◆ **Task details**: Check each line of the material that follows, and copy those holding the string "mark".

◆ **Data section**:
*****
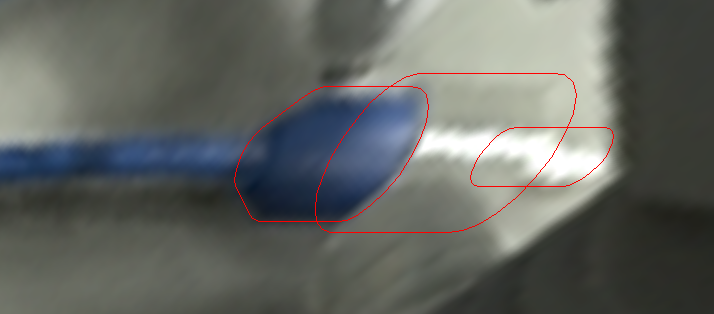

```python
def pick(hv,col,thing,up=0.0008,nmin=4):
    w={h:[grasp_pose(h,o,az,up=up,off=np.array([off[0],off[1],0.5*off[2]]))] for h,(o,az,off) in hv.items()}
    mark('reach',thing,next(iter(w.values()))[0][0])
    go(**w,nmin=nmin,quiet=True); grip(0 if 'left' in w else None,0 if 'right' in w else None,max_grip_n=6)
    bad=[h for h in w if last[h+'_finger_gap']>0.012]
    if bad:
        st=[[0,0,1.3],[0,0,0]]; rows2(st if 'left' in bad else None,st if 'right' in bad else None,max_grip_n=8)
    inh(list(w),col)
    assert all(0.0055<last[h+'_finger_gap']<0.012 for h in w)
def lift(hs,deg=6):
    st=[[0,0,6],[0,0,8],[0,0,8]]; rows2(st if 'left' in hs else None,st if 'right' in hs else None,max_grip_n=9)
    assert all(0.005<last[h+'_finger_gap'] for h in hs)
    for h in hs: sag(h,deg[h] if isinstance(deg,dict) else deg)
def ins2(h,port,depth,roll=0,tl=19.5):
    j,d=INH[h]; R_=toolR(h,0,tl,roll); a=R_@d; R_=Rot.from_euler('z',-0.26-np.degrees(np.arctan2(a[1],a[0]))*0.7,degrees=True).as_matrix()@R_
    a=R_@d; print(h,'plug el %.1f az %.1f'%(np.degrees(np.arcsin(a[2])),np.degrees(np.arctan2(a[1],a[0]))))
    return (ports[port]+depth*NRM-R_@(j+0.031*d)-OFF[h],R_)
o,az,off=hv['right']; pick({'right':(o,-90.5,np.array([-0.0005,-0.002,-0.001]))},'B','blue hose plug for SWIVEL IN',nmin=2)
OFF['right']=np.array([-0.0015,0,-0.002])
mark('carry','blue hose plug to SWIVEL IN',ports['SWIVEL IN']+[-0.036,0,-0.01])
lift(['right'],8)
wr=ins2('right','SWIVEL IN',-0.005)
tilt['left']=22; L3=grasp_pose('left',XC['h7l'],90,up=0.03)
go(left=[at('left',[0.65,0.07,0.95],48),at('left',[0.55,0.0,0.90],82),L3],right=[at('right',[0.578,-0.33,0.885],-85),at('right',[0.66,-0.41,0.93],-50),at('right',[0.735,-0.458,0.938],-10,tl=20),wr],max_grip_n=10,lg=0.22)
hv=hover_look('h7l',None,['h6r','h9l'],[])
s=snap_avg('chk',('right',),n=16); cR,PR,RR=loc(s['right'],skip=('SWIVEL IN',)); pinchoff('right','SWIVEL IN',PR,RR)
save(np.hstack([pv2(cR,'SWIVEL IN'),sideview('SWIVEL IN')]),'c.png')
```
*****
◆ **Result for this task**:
    mark('reach',thing,next(iter(w.values()))[0][0])
mark('carry','blue hose plug to SWIVEL IN',ports['SWIVEL IN']+[-0.036,0,-0.01])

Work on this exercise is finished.